You need to go to Thomas Dane’s 11 Duke Street space for the real old-school vibe. Here, a visitor already needs to know they can step off the street and into a wood-panelled porch before then pressing an unnamed brass plaque containing a single button and starring video lens. I press it, put a little force against the door and wait for it to give way – it clicks open. Then there’s a staircase which, to the uninitiated might be a threshold too far – no signage or reassurance, just the need of blind trust that at the end of this winding ascent there will be some art – which, courtesy of some 1970s Lynda Benglis paintings and sculptures, there is!

picture of Thomas Dane’s 11 Duke Street London art gallery wooden panelled staircase
Thomas Dane’s wood-panelled staircase
Picture of the stone staircase leading up to commercial art galleries Sprüth Magers
Steps up to Sprüth Magers

Sprüth Magers playfully throws a spanner into the works.
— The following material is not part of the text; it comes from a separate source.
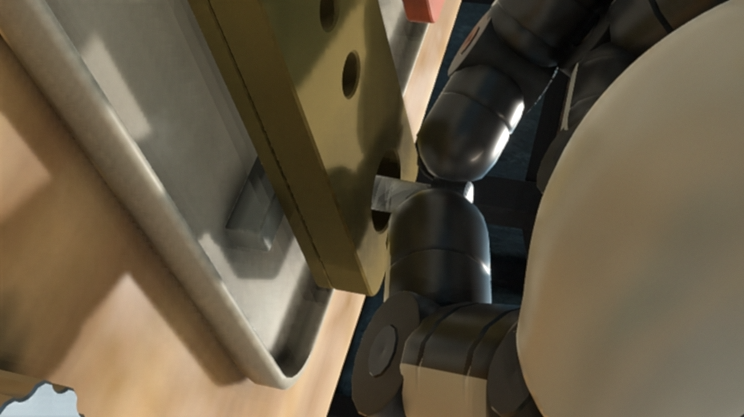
With six steps to navigate before getting to the door (thresholds for gallerygoers with disabilities demand a much deeper and less pithy study…) the visitor is faced with a conundrum before they get to any John Baldessari goodness inside – the doorbell panel has two identical buttons saying Sprüth Magers. It’s 50/50 I think, as my finger presses into the bottom one. It worked, I won! The door triggers unlocked and as I step inside I tell the desker about my quandary over which bell to press. She looked at me like I was a lunatic, which is fair.
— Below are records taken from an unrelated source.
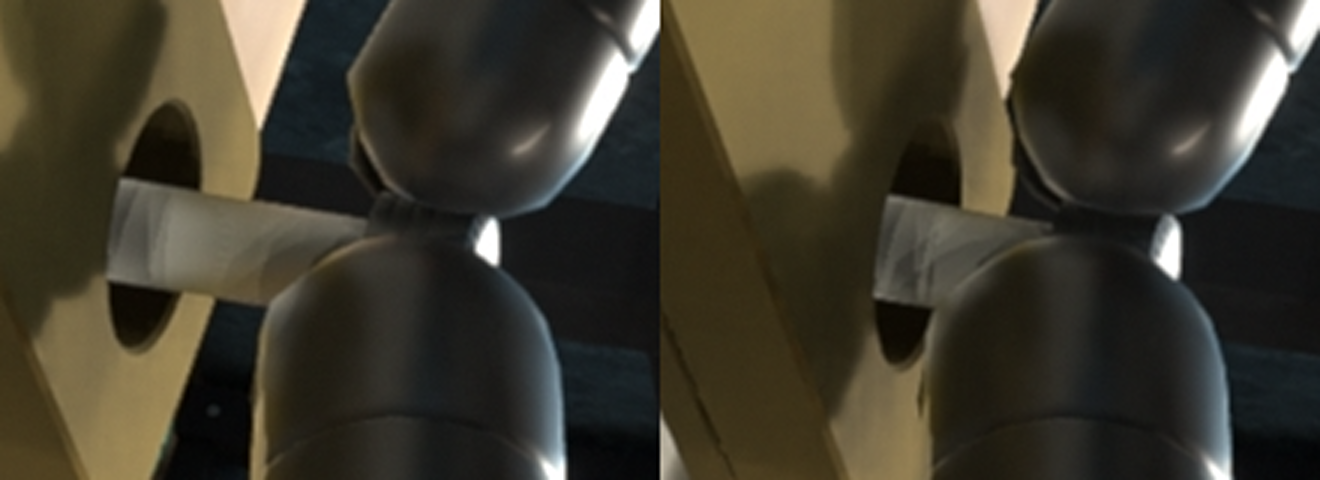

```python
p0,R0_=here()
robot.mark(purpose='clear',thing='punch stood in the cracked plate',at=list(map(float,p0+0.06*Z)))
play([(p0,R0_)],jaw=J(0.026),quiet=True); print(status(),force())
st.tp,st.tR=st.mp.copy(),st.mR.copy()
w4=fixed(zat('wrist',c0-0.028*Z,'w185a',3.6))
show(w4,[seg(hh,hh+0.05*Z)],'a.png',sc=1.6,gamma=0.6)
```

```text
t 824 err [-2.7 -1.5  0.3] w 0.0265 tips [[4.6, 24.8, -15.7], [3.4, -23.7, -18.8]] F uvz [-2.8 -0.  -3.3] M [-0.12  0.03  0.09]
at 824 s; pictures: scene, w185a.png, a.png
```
At Holtermann Fine Art a ring of the bell resulted in a man running down a short flight of steps to usher me inside to enjoy Neil Galls’s uncanny objects, while at Goodman there isn’t even a bell or any other visible mode of opening the door. Here, the desker looked out and noticing my confusion pressed her own personal button. Like a fine art Moses, I glid through the sliding glass doors and entered the bright joy of Atta Kwami’s constructions. Hauser & Wirth wins the award for the heaviest door – though in retrospect, despite my single job being to look for and press buttons, I may have missed theirs and tried to manually force open a door that would have automatically sailed open as smoothly as Holtermann’s if I wasn’t an idiot.

picture of London art gallery Sprüth Magers's confusing brass coloured doorbell mounted on stone wall
Sprüth Magers's confusing doorbell
picture of London art gallery Hauser & Wirth's heavy glass doors
Hauser & Wirth's heavy doors

At the outset of this mission, being the critical cynic I am, I was expecting many more unanswered buzzers, awkward intercom conversations and repeated feelings of nervousness each time I stepped into the sacred gallery space and got watched like a hawk. But maybe this says more about my presumptions, because for the most part, doors were automatic or opened by a host, front desk staff were chatty and smiling, and there was little of the arrogance or threshold-blocking reputations of smug-gallery days gone by. The thresholds are indications of how a gallery presents itself to the world; for the visitor, it’s the moment they transition from pedestrian to art-enjoyer. It’s a small step packed with meaning-codified mannerisms – observed from every angle.